“Go grab the Dazzle from the wagon.”

If you have been around surveying for a while, that sentence probably brings back a few memories. If you are new to the profession, it may sound like complete nonsense.

Dazzle was once a well-known brand of spray paint used by surveyors in the field. The cans are no longer made, but the name has stuck around. Like Kleenex or Band-Aid, it became the word people used, even after the product itself disappeared.

Recently, one of these old cans was found in a dense patch of native bush, sitting near a survey mark that had been placed more than 30 years earlier. It was probably left behind by a surveyor who had spent the day carrying a Wild T2 through the scrub, with a chainman following close behind.

To most people, that might raise a reasonable question: why are surveyors out there looking for old marks in the first place?

We hear this from clients all the time. Survey quotes often include phrases like “search for existing marks”, “verify survey control”, or “traverse existing marks”. These items can seem confusing, especially when the client is focused on the final result: a few pegs in the ground.

But those old marks matter.

We have always held onto these parts of the work as we look to retrace the steps of those surveyors before us. Retracing the steps of those before us, an axiom that is instilled in us since our first days at Survey School. The idea of retracing remains just as important today as the day that can of dazzle was tossed in the scrub.

Under the Cadastral Survey Rules 2021, surveyors have a duty to gather and interpret evidence relevant to the position of a boundary. That evidence may include old survey plans, previous measurements, existing marks, occupation features, fences, walls, kerbs, and buried survey monuments. In practise, the requirement to retrace and discover evidence is firmly entrenched in law.

In practice, that means your surveyor may spend time away from your property before placing any pegs at all. They may walk nearby streets, search through neighbouring land, dig small tidy holes in the berm, or disappear into the bush with a metal detector and spade.

It may look like they are wandering, maybe even a little lost. They are not.

They are gathering evidence.

A carefully formed lead plug in a kerb, an old iron tube buried deep under the lawn, or a mark hidden in the bush can help confirm how a boundary was originally intended to sit. Without that evidence, a surveyor cannot simply guess, measure from the nearest fence, or place pegs where they seem convenient.
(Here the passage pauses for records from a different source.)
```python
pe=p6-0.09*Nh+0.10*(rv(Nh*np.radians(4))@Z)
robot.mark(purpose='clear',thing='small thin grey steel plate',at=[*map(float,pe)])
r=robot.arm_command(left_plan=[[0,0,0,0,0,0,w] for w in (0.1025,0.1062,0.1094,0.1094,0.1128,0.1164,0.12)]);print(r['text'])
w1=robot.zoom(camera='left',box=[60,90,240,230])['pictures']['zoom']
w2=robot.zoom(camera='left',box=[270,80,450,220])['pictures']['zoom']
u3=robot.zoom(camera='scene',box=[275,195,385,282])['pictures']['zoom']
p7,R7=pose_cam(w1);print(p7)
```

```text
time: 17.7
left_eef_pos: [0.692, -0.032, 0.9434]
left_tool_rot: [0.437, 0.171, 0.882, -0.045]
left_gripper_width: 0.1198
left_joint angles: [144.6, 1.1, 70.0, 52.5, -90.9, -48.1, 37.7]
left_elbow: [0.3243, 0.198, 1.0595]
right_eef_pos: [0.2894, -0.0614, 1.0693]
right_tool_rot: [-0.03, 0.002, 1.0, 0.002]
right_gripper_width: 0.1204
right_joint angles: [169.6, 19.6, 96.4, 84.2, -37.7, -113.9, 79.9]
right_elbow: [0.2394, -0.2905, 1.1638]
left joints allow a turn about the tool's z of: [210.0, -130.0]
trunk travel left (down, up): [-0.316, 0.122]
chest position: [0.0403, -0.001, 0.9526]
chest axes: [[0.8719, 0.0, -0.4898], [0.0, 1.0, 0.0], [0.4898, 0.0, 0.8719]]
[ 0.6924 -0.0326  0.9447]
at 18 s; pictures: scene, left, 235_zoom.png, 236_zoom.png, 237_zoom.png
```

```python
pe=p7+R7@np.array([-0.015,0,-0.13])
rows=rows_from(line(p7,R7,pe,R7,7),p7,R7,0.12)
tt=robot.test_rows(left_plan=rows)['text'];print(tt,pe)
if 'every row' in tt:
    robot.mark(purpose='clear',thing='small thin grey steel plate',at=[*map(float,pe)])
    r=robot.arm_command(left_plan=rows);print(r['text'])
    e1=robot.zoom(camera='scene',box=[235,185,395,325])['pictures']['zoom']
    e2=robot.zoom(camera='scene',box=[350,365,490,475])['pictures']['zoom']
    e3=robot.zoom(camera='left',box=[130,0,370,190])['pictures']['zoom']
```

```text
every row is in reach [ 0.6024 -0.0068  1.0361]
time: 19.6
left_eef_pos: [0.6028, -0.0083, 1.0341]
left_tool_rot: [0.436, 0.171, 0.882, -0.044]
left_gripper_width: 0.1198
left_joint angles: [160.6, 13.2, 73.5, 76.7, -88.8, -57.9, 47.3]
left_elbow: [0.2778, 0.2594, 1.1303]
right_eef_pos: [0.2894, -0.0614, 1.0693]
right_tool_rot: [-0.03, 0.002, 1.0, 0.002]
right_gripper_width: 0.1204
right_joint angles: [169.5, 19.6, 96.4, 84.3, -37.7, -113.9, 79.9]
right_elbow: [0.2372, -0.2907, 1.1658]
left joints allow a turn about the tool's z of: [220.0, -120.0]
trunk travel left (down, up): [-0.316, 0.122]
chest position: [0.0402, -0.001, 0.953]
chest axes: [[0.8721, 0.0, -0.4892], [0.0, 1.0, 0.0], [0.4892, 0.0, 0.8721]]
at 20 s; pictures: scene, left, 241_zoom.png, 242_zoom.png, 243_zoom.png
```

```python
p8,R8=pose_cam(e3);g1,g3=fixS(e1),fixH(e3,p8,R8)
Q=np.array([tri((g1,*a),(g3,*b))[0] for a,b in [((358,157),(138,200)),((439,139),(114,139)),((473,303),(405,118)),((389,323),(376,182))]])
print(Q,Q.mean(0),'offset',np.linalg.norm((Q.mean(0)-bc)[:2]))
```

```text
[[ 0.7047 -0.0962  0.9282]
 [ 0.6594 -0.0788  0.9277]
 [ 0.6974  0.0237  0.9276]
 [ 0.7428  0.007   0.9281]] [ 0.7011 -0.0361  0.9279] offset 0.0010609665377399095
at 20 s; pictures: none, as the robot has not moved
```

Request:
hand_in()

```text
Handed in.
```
This is why a boundary survey involves far more than the final visible result.

So, if you are planning a new fence, worried about a building near the boundary, buying land, subdividing, or preparing for a new build, it pays to involve a surveyor early.

Yes, the final product may look like a few wooden pegs. But behind those pegs sits a process of research, investigation, measurement, interpretation, and professional judgment.

The pegs are just the piece left behind.